Chip industry fears inadequate production as demand soars

lithography

Demand for microchips is rising rapidly, in part because of interest in AI. Customers but also manufacturers themselves fear that the current supply chain will not be able to meet the full demand.

Both microchip manufacturers and their customers are predicting an increase in demand for semiconductors over the next two years. That’s according to a Capgemini survey in which the company surveyed 250 manufacturing executives worldwide, in addition to 800 executives within customer companies.

An increase, but how much?

That there will be an increase, everyone agrees. How big that increase will be is less clear. Manufacturers expect demand to increase by about 15 percent, but customers think the increase in two years is more likely to be 29 percent.

GenAI is a major driver in the rising trend. NPUs are in high demand, as are powerful GPUs that enable LLM training. On top of that, workloads are increasingly memory-intensive. Large amounts of HBM and GDDR6 (and 7) memory will be needed. 79 percent of chip-dependent companies expect an increase in memory demand.

81 percent of downstream respondents also believe there will be more demand for custom chips. Among those surveyed, 34 percent are developing their own chips, or are at least considering the option.

AI is not the only driver behind the increasing demand. Data-intensive workloads, both in data centers and at the edge, require specialized chips that are preferably still as economical as possible. Energy efficiency, coupled with high but focused performance, are high on everyone’s wish list.

Geopolitical tensions

Along the customer side, 69 percent see geopolitical tensions as a major threat to supply chain reliability. Tensions between the U.S. and China play a major role in this regard. The trade war waged by the U.S. affects the availability of technology and materials.

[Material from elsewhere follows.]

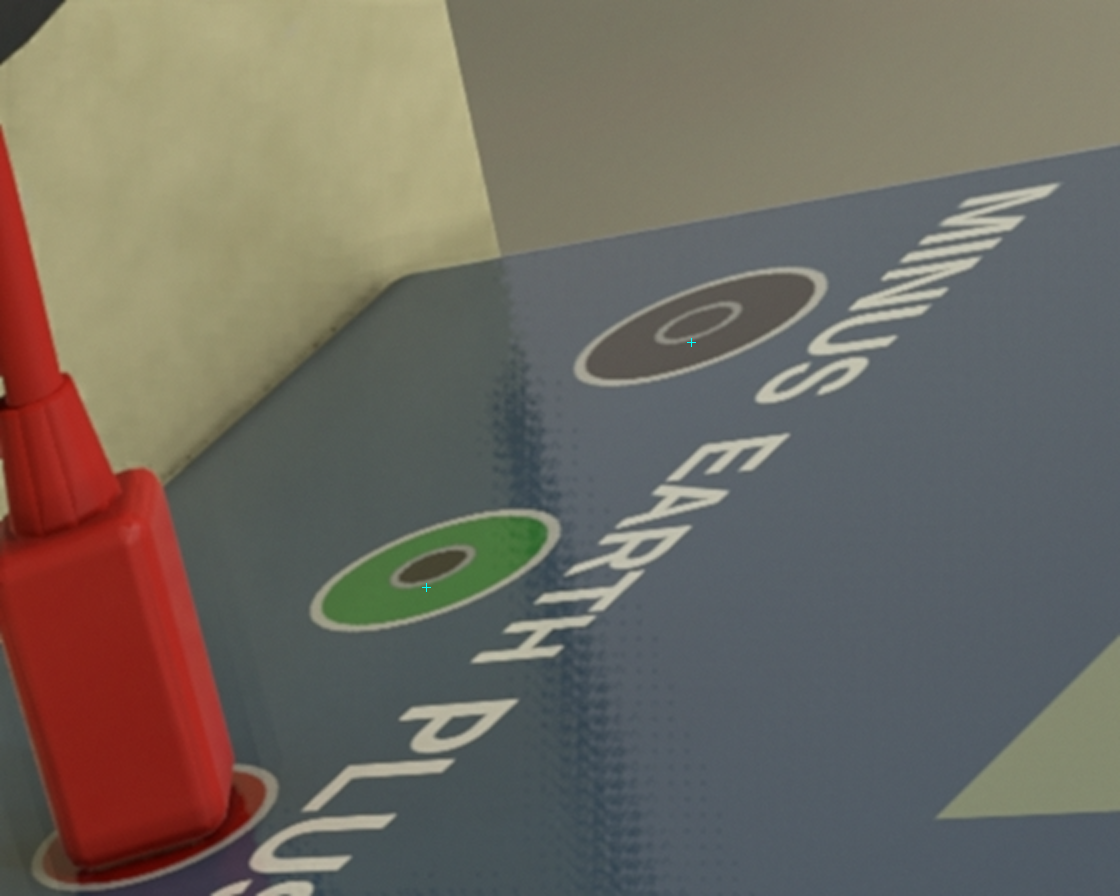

52 percent of downstream organizations also see dependence on a limited number of suppliers as a downside. The report cites some examples of bottle necks: ASML in the Netherlands is the only supplier of EUV lithography machines, and rare materials come from regions with geopolitical disruptions. China, for example, has a lot of rare metals in its territory, and neon comes largely from Ukraine.

75 percent of organizations report that they are actively diversifying their suppliers. There are, of course, inherent limitations to what is possible. Consequently, only 40 percent indicate that their own supply chain is effectively resilient.

Complex challenge

The semiconductor industry faces significant challenges in meeting growing demand. Geopolitical tensions, dependence on a limited number of suppliers, and limitations in production capacity are the main obstacles.

Companies are trying to overcome this by investing in regional production capacity, supplier diversification, and innovative technologies, but that is easier said than done. Indeed, access to industry is limited, in part because of the immense cost. One EUV machine, for example, costs $150 million. That it will be difficult to match supply and demand over the next two years therefore seems a given.

Moreover, tightness in the chip industry is nothing new. Ever since the Corona pandemic , the industry has been struggling with shortages. The worst constraints have since been eliminated, but the pain points remain.